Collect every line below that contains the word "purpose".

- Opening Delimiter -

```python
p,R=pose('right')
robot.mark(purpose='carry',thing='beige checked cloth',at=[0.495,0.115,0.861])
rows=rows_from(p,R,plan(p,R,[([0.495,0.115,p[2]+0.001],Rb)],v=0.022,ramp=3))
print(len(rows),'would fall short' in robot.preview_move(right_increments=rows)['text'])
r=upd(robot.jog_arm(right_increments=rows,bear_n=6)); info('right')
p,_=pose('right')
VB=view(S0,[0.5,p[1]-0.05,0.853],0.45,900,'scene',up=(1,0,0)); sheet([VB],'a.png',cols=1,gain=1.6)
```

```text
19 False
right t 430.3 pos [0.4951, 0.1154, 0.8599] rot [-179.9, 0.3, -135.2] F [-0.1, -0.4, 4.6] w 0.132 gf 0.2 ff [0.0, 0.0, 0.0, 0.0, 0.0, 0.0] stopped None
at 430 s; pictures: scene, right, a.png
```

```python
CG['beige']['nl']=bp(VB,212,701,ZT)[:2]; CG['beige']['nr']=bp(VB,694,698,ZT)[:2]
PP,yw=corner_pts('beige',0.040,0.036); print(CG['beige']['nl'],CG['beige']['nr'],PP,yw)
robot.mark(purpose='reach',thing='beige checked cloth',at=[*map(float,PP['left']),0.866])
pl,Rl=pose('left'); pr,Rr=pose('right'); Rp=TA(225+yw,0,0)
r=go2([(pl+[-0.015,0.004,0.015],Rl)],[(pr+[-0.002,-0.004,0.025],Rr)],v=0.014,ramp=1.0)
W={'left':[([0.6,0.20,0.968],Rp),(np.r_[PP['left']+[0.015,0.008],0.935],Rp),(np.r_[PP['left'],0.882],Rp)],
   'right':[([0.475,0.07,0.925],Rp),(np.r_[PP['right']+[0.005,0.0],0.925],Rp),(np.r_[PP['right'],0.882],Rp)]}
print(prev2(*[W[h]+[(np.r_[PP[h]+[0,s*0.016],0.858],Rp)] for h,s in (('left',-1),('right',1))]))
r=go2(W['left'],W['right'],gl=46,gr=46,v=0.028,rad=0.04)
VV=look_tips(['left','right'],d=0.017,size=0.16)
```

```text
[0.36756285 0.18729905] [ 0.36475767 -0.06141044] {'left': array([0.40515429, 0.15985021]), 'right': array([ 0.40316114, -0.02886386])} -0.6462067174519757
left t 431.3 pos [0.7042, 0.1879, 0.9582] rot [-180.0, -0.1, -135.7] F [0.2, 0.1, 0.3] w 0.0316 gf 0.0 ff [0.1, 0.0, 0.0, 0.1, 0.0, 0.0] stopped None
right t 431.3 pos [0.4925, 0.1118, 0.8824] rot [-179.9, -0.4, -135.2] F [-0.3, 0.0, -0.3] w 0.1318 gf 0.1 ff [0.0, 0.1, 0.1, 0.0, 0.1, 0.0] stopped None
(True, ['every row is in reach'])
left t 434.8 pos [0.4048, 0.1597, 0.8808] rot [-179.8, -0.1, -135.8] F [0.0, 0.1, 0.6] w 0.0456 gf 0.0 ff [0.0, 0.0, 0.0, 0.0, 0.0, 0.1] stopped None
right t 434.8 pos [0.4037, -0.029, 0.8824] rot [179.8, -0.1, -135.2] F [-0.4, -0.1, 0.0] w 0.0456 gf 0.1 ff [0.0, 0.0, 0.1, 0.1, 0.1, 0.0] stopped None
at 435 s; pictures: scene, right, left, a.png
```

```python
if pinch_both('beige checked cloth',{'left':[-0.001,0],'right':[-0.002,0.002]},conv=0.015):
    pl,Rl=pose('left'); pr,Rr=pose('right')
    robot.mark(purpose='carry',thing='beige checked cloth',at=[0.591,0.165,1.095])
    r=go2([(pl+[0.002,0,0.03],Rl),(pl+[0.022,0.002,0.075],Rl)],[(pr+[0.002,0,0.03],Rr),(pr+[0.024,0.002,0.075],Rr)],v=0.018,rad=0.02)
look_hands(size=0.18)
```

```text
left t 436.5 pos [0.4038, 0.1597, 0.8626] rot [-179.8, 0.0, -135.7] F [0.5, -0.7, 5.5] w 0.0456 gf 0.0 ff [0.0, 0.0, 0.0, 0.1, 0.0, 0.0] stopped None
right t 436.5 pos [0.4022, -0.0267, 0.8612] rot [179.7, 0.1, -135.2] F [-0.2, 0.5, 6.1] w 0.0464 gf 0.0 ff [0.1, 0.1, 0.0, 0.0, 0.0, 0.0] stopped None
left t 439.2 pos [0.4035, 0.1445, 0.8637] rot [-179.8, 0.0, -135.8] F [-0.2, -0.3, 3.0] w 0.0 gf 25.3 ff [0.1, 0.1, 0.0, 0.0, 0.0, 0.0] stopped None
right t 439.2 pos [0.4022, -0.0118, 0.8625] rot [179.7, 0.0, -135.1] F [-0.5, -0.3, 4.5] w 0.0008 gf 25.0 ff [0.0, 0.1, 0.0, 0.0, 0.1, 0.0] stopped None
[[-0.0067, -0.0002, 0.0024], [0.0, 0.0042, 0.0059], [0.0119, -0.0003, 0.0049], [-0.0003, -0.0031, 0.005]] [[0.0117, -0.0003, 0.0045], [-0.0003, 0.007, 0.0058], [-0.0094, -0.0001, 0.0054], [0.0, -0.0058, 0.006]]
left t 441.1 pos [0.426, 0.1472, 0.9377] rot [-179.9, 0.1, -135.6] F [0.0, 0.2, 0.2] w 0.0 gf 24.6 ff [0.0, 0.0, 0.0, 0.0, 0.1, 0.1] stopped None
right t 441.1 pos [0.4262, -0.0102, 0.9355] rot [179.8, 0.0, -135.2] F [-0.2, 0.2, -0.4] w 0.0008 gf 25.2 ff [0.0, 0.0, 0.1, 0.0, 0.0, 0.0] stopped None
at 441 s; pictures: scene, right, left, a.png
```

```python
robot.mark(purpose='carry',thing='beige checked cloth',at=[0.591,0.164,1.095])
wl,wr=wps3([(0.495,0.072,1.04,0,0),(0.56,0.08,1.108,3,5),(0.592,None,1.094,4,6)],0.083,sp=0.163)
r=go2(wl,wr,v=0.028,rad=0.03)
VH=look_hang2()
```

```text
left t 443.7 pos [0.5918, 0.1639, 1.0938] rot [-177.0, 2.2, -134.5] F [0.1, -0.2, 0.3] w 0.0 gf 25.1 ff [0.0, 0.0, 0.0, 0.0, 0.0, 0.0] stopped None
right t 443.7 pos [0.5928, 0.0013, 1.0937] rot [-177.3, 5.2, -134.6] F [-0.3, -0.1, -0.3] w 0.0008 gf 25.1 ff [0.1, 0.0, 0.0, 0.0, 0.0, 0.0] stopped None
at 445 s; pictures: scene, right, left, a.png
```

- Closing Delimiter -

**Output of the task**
robot.mark(purpose='carry',thing='beige checked cloth',at=[0.495,0.115,0.861])
robot.mark(purpose='reach',thing='beige checked cloth',at=[*map(float,PP['left']),0.866])
    robot.mark(purpose='carry',thing='beige checked cloth',at=[0.591,0.165,1.095])
robot.mark(purpose='carry',thing='beige checked cloth',at=[0.591,0.164,1.095])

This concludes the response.